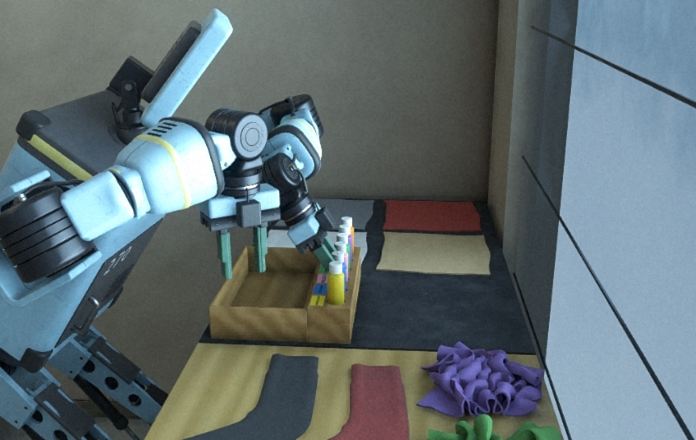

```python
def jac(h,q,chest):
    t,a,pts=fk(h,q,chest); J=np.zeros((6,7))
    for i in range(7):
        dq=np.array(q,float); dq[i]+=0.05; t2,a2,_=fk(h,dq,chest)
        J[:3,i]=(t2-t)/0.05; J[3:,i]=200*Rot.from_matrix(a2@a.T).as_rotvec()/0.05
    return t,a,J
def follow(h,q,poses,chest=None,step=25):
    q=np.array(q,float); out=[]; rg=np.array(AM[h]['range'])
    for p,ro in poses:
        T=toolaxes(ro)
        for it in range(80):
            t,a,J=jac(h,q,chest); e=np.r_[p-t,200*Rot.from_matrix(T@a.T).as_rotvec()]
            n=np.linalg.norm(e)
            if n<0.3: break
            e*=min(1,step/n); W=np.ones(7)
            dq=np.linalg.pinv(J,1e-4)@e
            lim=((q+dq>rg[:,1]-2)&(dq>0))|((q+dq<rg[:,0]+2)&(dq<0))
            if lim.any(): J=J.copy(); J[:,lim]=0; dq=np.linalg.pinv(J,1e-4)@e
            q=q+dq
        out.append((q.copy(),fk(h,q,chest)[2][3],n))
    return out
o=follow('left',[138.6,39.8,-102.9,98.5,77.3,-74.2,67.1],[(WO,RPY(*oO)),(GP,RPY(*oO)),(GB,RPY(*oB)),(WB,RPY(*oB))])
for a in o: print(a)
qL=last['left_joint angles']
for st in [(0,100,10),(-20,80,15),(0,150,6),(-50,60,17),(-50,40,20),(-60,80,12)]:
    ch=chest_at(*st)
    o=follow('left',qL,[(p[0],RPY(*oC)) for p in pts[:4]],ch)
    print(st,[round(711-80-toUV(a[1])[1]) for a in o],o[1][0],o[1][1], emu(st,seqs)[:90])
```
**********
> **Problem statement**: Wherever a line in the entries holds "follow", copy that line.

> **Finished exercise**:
def follow(h,q,poses,chest=None,step=25):
o=follow('left',[138.6,39.8,-102.9,98.5,77.3,-74.2,67.1],[(WO,RPY(*oO)),(GP,RPY(*oO)),(GB,RPY(*oB)),(WB,RPY(*oB))])
    o=follow('left',qL,[(p[0],RPY(*oC)) for p in pts[:4]],ch)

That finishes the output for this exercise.